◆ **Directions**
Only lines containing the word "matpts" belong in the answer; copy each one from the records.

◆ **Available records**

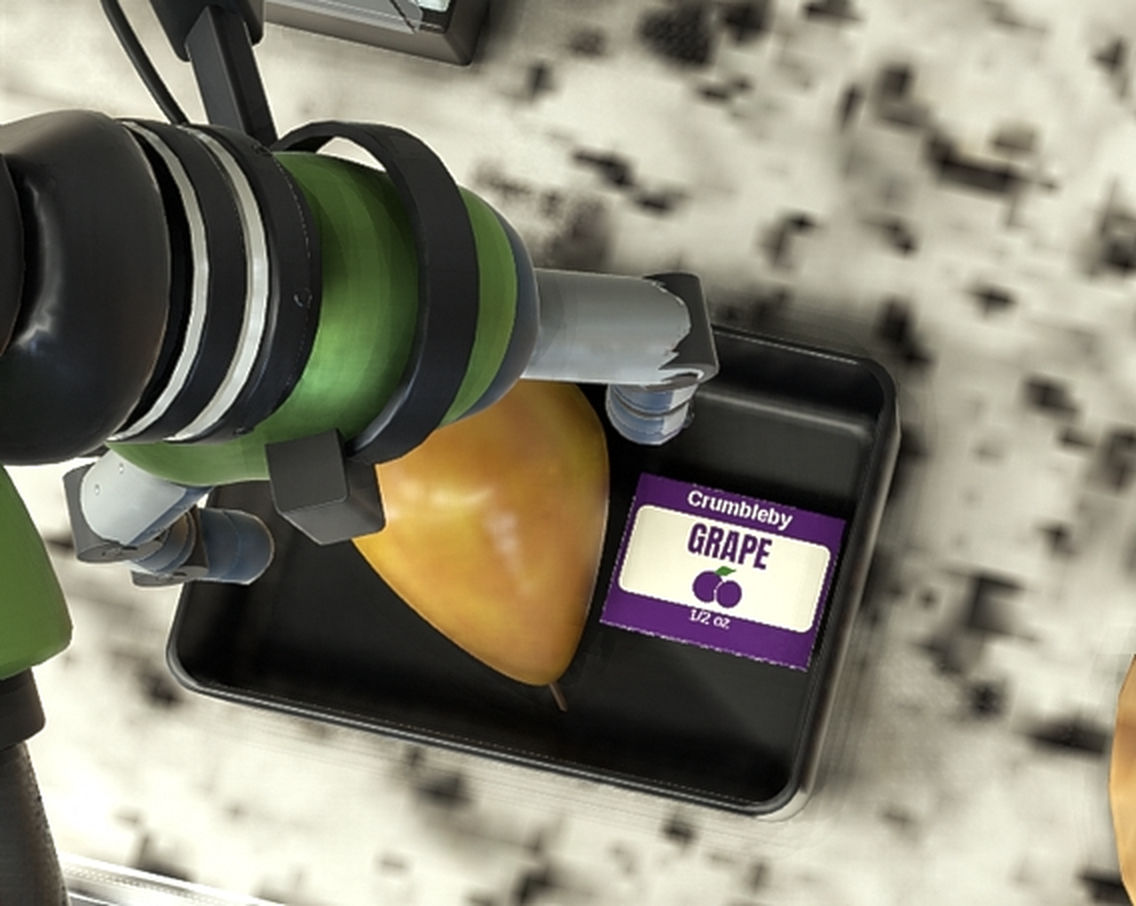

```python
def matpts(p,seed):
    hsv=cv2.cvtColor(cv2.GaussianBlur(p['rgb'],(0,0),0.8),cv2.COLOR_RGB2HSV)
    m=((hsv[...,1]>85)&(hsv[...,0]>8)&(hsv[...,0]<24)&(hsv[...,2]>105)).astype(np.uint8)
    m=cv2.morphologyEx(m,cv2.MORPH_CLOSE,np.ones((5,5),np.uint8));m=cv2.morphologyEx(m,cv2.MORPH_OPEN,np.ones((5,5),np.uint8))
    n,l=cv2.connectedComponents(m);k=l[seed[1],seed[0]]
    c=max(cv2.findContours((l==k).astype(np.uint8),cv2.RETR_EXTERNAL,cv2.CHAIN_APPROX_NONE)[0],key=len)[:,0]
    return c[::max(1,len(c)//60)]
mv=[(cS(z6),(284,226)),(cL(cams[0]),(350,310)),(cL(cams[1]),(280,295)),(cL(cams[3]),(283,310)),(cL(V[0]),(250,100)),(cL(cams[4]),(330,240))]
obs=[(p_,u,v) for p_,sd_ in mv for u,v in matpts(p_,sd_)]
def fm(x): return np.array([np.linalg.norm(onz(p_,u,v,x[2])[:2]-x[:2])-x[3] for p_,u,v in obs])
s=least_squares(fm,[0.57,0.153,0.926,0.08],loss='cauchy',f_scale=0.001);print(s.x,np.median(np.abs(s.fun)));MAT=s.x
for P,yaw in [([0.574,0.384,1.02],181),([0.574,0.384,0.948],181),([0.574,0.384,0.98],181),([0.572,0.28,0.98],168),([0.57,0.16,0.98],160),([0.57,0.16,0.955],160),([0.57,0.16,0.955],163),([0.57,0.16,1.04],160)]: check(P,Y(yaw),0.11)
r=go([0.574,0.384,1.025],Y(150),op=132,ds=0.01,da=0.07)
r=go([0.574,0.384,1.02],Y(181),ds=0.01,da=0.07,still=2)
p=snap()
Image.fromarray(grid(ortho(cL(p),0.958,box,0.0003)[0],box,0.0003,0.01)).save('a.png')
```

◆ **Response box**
def matpts(p,seed):
obs=[(p_,u,v) for p_,sd_ in mv for u,v in matpts(p_,sd_)]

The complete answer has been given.